You might hate Wall Street -- and who doesn't this week, but if you work in IT you owe the Street a vote of thanks because the fat cats in financial services have been a major driver of technological innovation.
Given that role, with the markets now in meltdown mode, you might think that cutting-edge technology progress would slow.
[For a deeper look at IT innovation in the financial industry, see "How IT could have prevented the financial meltdown."]
I thought that, too. But after a series of conversations with some very smart folks at Sun Microsystems and IBM, I have a different take. Bear with me as I explain why.
Latency is the enemy
From an IT perspective, the segment of the financial services market that demands the most innovation is the capital markets: the investment banks, hedge funds, and electronic markets. Where the traders work, in other words. Banking and insurance companies are major IT buyers, to be sure, but they tend to be a beat or two behind the cutting edge, says Ambreesh Khanna, the head of Sun's Global Financial Services Group.
Traders are dealing in a slice of time so thin that they are measured in milliseconds. That's infinitely faster than any human can think, of course, but much of the trading that takes place around the globe is computer- and algorithm-driven. "One millisecond can equal $100 million in trading opportunity," says Khanna. And that means the real battle is a struggle to reduce latency.
That struggle plays out across hardware, especially the CPU, the network, and the software stack. Consumers are often baffled by the push to increase the speed and capacity of silicon, but Wall Street isn't. They're the ones buying massive servers running multiple multicore chips, made by Sun, IBM, Hewlett-Packard, Dell, and others.

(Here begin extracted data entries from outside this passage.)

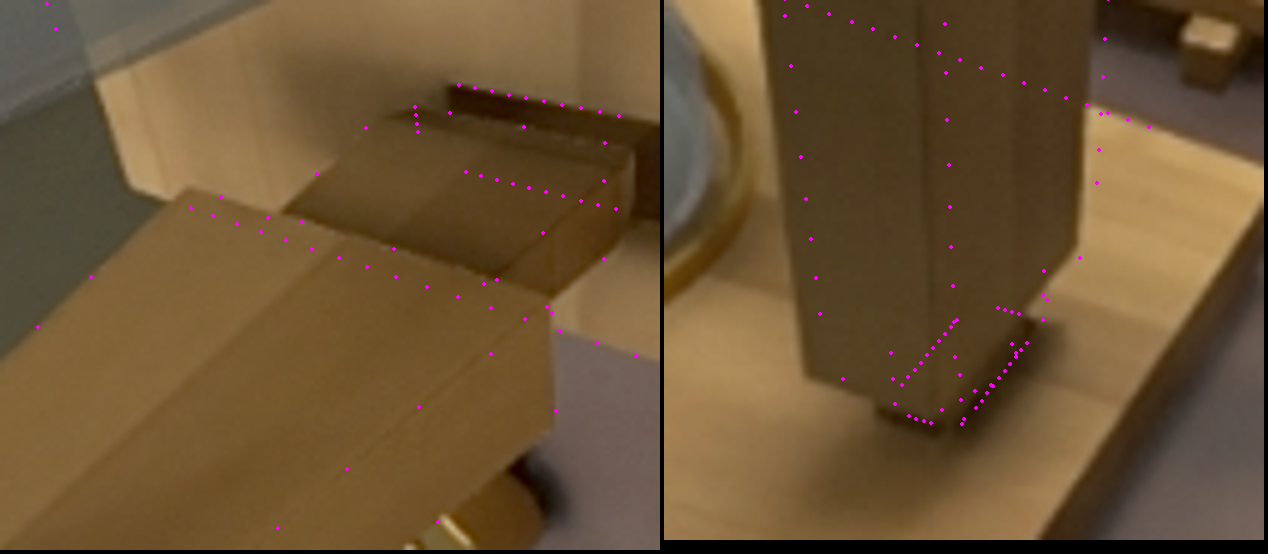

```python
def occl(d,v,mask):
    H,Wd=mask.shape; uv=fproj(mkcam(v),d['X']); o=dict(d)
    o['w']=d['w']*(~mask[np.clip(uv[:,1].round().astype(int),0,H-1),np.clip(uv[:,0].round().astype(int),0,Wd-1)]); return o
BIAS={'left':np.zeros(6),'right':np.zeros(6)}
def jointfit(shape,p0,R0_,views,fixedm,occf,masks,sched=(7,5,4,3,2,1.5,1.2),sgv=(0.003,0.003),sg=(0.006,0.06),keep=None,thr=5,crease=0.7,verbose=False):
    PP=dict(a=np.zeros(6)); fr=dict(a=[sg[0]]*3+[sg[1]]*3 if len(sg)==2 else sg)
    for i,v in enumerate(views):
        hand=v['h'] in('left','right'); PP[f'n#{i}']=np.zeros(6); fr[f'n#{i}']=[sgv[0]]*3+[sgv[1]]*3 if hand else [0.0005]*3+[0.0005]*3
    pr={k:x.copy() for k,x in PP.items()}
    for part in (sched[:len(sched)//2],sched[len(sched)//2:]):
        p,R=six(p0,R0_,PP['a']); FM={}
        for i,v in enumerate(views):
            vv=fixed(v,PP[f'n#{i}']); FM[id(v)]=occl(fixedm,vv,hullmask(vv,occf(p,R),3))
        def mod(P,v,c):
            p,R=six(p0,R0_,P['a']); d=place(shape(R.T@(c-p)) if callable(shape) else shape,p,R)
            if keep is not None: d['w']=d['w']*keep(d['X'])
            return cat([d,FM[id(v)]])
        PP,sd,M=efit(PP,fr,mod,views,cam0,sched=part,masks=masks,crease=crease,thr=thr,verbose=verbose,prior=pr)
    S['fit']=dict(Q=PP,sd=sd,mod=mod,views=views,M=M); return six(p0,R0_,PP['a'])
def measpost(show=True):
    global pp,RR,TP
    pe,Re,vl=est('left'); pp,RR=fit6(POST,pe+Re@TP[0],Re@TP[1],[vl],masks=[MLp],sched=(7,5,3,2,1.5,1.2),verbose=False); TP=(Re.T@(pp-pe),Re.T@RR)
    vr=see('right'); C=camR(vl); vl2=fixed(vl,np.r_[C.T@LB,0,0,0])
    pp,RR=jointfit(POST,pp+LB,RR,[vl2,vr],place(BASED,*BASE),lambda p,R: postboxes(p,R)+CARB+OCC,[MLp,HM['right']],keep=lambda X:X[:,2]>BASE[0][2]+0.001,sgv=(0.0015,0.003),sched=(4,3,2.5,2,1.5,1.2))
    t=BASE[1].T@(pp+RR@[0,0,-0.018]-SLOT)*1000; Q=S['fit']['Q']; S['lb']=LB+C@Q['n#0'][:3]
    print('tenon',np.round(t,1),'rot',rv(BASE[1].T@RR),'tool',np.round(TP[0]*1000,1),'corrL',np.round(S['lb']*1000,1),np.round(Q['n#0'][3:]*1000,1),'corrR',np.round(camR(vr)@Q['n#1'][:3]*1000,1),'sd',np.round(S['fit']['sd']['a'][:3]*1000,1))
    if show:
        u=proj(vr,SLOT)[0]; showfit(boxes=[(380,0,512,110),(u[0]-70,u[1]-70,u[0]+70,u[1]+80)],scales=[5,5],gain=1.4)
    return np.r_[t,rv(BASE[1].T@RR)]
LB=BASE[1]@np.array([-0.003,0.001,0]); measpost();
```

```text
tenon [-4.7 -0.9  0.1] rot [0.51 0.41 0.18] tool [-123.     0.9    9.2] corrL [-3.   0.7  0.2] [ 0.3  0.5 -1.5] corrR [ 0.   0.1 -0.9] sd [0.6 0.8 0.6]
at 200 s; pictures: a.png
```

Before I go further, let's admit that both Khanna and IBM's Suzanne Duncan, whom I also spoke with, toot their companies' respective horns a bit when describing the cutting-edge work driven by trading.
Nonetheless, even with such self-promotion factored in, here's a real-world example of Sun's work on latency that goes beyond the obvious hardware improvements the company has developed. Solaris has always used a container model -- apps running in a virtual slice of the OS on a single server. Generally, if an application needs to send data to a second app in a separate container, the data goes all the way back to the networking card and travels through multiple layers of the software stack. The result: latency.

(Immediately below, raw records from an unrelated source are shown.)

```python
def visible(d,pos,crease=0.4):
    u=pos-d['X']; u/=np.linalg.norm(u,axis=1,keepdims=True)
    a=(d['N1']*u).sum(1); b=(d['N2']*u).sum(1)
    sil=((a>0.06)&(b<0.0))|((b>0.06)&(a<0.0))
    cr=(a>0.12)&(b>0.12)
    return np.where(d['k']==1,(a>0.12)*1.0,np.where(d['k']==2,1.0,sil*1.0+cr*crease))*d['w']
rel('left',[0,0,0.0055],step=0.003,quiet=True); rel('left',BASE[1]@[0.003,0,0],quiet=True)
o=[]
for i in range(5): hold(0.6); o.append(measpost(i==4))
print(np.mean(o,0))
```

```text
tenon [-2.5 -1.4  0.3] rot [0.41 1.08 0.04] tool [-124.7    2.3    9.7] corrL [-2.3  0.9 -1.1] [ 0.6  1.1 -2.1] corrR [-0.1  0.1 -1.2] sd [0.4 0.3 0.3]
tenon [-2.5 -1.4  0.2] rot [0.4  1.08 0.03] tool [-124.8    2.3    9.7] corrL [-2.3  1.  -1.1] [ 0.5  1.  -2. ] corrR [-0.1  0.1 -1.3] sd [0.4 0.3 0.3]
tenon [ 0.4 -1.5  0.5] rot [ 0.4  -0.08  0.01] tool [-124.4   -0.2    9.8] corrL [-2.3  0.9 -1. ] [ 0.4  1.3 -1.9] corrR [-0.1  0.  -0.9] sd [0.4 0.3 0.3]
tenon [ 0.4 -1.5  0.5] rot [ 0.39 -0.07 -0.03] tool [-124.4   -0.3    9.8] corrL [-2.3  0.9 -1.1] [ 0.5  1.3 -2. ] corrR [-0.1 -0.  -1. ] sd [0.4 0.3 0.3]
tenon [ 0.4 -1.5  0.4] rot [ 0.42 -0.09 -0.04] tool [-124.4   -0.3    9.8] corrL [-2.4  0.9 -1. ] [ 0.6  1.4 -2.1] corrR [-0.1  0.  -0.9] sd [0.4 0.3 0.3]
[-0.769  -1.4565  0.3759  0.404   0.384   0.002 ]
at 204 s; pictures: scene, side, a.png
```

Now Sun's TCP Fusion short-circuits that process and moves data directly from one container to container. The result: less latency as data moves at backplane speed.
"We used to talk about reducing latency to tens of milliseconds; now we talk about single-digit latency," says Khanna, a veteran of more than a decade at Sun.
Global markets demand innovation
Understanding risk in the global financial markets is extremely complex, and it's clear that the lack of insight into the complex derivatives developed to make money during the housing boom is an important contributing factor to the current crisis.
Foreign exchange, a huge market, is already made more rational by a mechanism called Continuous Linked Settlement, which ties together major banks and other players to give them a real-time view of risk, says Suzanne Duncan, financial markets consultant at IBM's Global Business Services.
Meetings are already happening with regulators, including the Securities and Exchange Commission and the Federal Reserve, to plan a similar system that would finally bring transparency to derivatives, Duncan says. (IBM, she notes, is a major technology provider to the CLS.)
That type of system won't be cheap. But Duncan, who speaks regularly with directors and executives of major financial services players, says those companies believe that targeted financial investment in advanced infrastructure is a key to success in today's very difficult environment.
Although those firms tend to have excellent transactional capacity, the crisis has produced huge spikes in volume that test the infrastructure. It's fairly obvious that building baseline capacity to handle those surges is wasteful. So expect those companies to invest in advanced cloud computing as a way to scale on an as-needed basis, she says. Major firms are already planning $1 billion and $2 billion cloud initiatives, an obvious boon to IBM, which has positioned itself as a provider of cloud technology.
That's not to say IT spending as a whole is likely to increase. It won't; at least not in the immediate future.
But as the wounded top-tier players pull back, the second tier "is smelling blood," Khanna says.
Indeed, capital markets companies that are doing reasonably well are planning to spend more on IT next year than this year, says Duncan. "They want to place a strategic bet that they can get ahead of their weakened competitors," she says. It is worth noting that the sentiment is noticeably strong in Asia, says Duncan, who just returned from meetings in that part of the world.
Khanna agrees: "The Asian operations of the tier-one banks are in turmoil. Their competitors will go after their clients, and the battle will start again as the top-tier stabilizes and tries to win back lost business."
Without a doubt, we're all in for a very rocky ride. There will be lots of disruption in IT markets as companies such as Goldman Sachs and Morgan Stanley morph into commercial banks, Bank of America digests Merrill Lynch, and the financial system copes with the costs of an enormous bailout.
But as Khanna and Duncan see it, there may be a pause while people take a deep breath -- but innovation will not stop.